Em suma: feminazi é um termo que denota ignorância ou má-fé de quem o profere, pois vai contra tudo o que se sabe sobre nazismo e sobre feminismo. Feminazi é um termo que só é utilizado por conservadores para tentar desqualificar quem luta pela implementação dos direitos das mulheres.

Em 1980, Gloria Steinem escreveu “Se Hitler estivesse vivo, de que lado estaria?”, criticando os conservadores antiaborto por associarem feministas a nazistas (repito: em um caso claro de ignorância e/ou manipulação histórica). Ao compilar esse e outros artigos no livro “Memórias da Transgressão”, Gloria Steinem explicou no prefácio o contexto no qual escreveu o artigo. Vou transcrever essa explicação aqui, pois estamos passando por momento semelhante, no qual corre-se o risco da mídia importar o termo feminazi, fazendo vistas grossas para o fato de se tratar de uma manipulação conservadora:

Há dezesseis anos “Se Hitler Estivesse Vivo, de Que Lado Estaria?” foi escrito para expor o fato de grupos antiaborto tentarem equacionar judeus com fetos e aqueles que apóiam abortos legais, fruto da escolha de cada uma, com nazistas. Essa retórica inflamada acabara de substituir uma tentativa frustrada da direita em pintar a legalidade do aborto como uma trama genocida contra a comunidade negra, uma alegação com pouca base na verdade (mulheres brancas estavam e estão mais propensas a se submeter a um aborto do que as de cor). A tática teria sido mais bem-sucedida se não tivesse sido engendrada por uma maioria de racistas brancos que se queixavam também de que “o mundo ocidental branco está se suicidando por meio de abortos e anticoncepcionais”. Eu achei que a mídia perceberia o cinismo dessa campanha nova e ultrajante, assim como o fato histórico de que Hitler e os nazistas eram, na realidade, antiaborto. Declarar o aborto um ato criminoso contra o Estado, crime pelo qual médicos e pacientes poderiam ser presos, fechar clínicas de planejamento familiar e banir informação a respeito de anticoncepcionais—tudo isso fazia parte dos esforços nazistas para aumentar a população ariana, eliminando ao mesmo tempo judeus e outros cidadãos indesejáveis de formas mais imediatas.

Hoje, uma década e meia depois, os grupos antiaborto ainda comparam os pró-escolha a nazistas, sem serem interpelados pela mídia. Essa retórica inflamada já causou ou justificou bombardeios e outros ataques terroristas contra clínicas de saúde reprodutiva com uma freqüência de, em média, uma vez por mês. Houve também homicídios e tentativas de homicídios de médicos e funcionários das clínicas.

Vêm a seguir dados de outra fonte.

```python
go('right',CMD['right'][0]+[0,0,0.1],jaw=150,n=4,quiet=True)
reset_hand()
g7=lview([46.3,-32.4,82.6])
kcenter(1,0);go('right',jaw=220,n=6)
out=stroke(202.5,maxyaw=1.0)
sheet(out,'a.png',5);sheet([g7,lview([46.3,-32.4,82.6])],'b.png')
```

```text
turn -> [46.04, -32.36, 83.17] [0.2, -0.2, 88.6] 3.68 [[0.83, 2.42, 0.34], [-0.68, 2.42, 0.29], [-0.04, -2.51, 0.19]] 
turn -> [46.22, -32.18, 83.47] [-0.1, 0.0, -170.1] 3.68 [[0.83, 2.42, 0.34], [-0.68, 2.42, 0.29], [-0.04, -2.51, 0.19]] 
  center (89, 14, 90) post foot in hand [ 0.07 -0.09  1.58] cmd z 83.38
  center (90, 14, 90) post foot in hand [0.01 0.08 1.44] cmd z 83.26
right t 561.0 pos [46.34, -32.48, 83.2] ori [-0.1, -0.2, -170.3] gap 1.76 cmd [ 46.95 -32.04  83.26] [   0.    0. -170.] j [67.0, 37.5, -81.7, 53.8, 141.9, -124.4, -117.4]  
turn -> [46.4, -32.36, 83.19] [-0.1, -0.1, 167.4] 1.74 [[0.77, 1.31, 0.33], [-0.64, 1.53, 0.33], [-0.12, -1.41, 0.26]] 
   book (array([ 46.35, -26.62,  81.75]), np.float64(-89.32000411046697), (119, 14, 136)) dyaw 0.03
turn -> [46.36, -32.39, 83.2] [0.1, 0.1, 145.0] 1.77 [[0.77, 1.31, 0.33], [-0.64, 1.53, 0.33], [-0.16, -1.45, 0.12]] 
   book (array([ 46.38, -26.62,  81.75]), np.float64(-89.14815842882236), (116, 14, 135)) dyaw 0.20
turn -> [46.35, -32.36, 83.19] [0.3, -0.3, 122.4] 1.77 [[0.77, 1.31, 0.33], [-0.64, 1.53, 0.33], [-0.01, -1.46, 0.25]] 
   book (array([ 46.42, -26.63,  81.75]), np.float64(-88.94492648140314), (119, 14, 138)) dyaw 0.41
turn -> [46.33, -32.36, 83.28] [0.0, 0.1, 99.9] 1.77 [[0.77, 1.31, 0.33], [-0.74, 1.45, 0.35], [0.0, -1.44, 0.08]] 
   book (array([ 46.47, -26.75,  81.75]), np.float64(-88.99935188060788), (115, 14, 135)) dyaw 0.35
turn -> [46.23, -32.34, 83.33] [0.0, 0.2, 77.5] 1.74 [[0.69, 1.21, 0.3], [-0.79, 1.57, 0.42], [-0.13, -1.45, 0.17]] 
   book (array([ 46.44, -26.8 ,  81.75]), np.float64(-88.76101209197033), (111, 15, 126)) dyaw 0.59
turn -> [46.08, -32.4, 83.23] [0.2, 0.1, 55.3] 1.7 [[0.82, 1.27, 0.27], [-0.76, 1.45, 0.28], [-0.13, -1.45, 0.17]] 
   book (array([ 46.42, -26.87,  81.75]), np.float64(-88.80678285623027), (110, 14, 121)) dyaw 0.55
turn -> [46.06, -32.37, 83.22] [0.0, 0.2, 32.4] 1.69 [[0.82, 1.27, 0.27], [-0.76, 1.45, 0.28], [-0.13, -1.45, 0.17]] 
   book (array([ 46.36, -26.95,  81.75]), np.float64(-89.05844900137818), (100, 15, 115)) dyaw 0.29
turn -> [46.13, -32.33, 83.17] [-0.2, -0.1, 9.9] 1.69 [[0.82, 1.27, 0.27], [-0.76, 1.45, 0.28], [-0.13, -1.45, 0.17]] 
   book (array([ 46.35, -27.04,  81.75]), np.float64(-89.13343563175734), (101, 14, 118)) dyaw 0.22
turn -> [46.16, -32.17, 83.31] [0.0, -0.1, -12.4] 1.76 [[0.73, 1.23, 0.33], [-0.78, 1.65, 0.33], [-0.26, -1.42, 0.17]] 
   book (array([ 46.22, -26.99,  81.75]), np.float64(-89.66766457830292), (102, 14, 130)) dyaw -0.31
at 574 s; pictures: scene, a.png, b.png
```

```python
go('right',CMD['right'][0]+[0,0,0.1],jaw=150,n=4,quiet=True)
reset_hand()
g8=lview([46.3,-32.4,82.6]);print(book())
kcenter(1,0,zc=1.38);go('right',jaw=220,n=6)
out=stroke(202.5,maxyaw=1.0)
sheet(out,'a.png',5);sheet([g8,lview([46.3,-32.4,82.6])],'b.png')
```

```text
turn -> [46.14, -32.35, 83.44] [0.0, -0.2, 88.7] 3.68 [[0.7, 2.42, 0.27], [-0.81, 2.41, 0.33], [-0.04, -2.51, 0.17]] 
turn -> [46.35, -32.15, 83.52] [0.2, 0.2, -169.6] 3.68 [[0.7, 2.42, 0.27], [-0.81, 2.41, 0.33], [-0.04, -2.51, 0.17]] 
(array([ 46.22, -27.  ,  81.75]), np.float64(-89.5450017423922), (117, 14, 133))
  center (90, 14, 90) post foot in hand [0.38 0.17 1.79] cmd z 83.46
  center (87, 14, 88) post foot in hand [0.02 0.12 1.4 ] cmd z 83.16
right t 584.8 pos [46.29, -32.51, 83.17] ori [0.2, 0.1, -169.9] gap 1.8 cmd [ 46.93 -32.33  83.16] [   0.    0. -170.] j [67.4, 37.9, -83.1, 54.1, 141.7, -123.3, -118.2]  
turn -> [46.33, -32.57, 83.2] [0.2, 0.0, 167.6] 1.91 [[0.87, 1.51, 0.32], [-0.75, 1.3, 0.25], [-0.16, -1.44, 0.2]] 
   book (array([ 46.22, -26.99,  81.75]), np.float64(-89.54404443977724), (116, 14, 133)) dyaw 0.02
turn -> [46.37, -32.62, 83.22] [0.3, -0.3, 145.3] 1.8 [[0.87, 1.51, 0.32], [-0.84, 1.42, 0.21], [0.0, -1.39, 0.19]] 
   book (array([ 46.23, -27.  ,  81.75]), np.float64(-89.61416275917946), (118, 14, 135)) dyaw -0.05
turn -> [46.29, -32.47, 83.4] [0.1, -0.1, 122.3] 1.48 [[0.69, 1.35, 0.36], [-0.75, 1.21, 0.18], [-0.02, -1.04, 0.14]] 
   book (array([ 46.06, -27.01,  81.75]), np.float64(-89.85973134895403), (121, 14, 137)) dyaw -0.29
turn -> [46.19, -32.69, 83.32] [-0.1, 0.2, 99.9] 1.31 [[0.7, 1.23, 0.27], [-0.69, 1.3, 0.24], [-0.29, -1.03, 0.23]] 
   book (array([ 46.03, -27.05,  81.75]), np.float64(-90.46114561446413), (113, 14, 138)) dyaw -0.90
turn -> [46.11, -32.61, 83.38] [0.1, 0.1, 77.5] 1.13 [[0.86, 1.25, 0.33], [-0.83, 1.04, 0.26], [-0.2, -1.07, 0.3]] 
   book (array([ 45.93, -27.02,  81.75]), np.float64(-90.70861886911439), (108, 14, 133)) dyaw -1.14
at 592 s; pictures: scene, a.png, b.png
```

Teriam resultados tão violentos servido para conter a retórica antiaborto? Acho que não. Pelo contrário, tornou-se parte do mainstream. Rush Limbaugh, apresentador de um programa de televisão e integrante da direita radical, que ganhou popularidade durante o atual recuo contra a igualdade, conseguiu comprimir a falsa equação de feministas com nazistas em uma só palavra: “feminazi”. Em 1992, ao lhe pedirem para definir o termo, ele explicou: “Uma feminazi é uma mulher — uma feminista — para quem a coisa mais importante do mundo é que o maior número possível de abortos ocorra”.

Eu jamais conheci alguém que preencha tal descrição, muito embora ele a despeje sobre mim e sobre muitas outras mulheres. Na verdade, o direito de ter um filho com segurança, assim como o direito de decidir quando e se ter filhos, sempre foi a nossa meta. Por exemplo, uma das maiores batalhas feministas foi a investida contra a esterilização através de coação. A atual ênfase no aborto é uma resposta às tentativas de recriminalizá-lo ou de usar o terror para eliminá-lo de uma vez.

Não obstante, o termo “feminazi” continua sendo usado na mídia como se fosse verdadeiro ou até mesmo divertido. Será que um termo igualmente cruel, e sem base histórica, tal como “nazijudeu”, receberia tratamento parecido? Duvido muito. Quanto tempo vai levar até que a equação de escolha livre do aborto com genocídio — e de feministas com nazistas — tenha sido exposta com tal freqüência na mídia que não mais justificará o terrorismo?

Fonte: STEINEM, Gloria. Memórias da transgressão: momentos da história da mulher do século XX. Rio de Janeiro: Record: Rosa dos Tempos, 1997. p. 15-16.